I bought my house in 2007. It’s in a village called Calvert in the middle of nowhere in Buckinghamshire. The village itself is about 15 years old – it’s 3, 4 and 5 bedroom houses built on a disused brick works but tends to be deserted in the day as people commute to Milton Keynes, Aylesbury or Oxford.
 
We only got a shop 3 months ago and the broadband is a joke. The joys of rural, peaceful living.
 
I’m writing this in my garden right now – when I bought the house there was a field just over the fence here with the railway line at the far end of it. The rail line was used for bringing in waste to the landfill site just up the road.
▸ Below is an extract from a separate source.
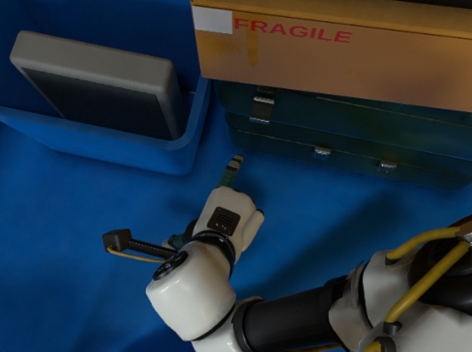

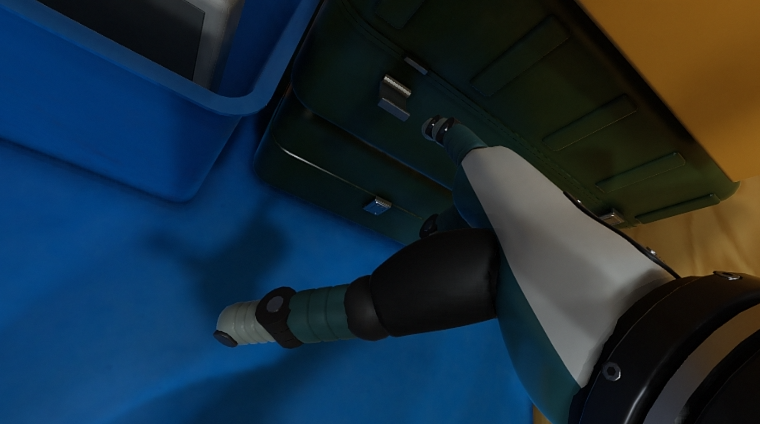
You’d get the very occasional rumble from the rail line of trains going very slowly while they were unloaded.
 
Nobody on the estate had any idea HS2 was being considered when we bought the house.
 
It was back in 2009 that it was first suggested by the then Labour Government – you can imagine how that went down in a constituency where the local MP is the House of Commons Speaker John Bercow. Let’s just say they tend to weigh the Tory vote around here.
 
Locally people started getting agitated – boards appeared with Stop HS2 on then and a number of public meetings were organised.
 
Honestly I thought it was going to be one of those pie-in-the-sky ideas that would probably quietly disappear as quickly as it appeared so I didn’t pay TOO much attention to it.
 
When the coalition took office in 2010, I figured that would be the end of it. Nope. More meetings, more protests, more action groups, and more placards. Now we knew the proposed route was at the end of the field at the back of my garden.
 
Again, I wasn’t too concerned – it would be a couple of trains an hour going incredible fast so they’d be past in a matter of seconds. And I’m in work in the day so it probably wouldn’t bother me too much.
 
Then we started seeing “For Sale” boards going up around the estate. But now the route had been announced, it was MUCH harder to sell. Prices starting falling.
 
In 2012 we decided to move – though not because of HS2. My wife has MS so a 3 storey house was a bit of a waste! We put the house on the market and in six months had one viewing. So that plan was abandoned. And it wasn’t just us. Other people’s “For Sale” boards stayed firmly in place.
 
We decided we’d stay put.
 
HS2 had sent us so many booklets, leaflets and pamphlets that we could have a decent bonfire if we wanted. And the bottom line is they will give us some money. Our house sits in the ‘blighted’ area so when it all goes through, they will apparently give us up to £15,000. Which is very nice. Thank you very much indeed. Maybe I can use it to install a lift so my wife can get up to the top floor of our house.
 
And as for the field behind my house between us and the railway line. Well, developers have now built about 50 new homes there. And I bet everyone who bought a house there has been left in no doubt that high-speed trains will be passing metres from their homes at some point in the future.
 
Like buying a house under the flight-path at Heathrow, you can’t buy one and then claim you knew nothing about the planes.
 
Maybe I’ll use the HS2 compensation for triple glazing like them.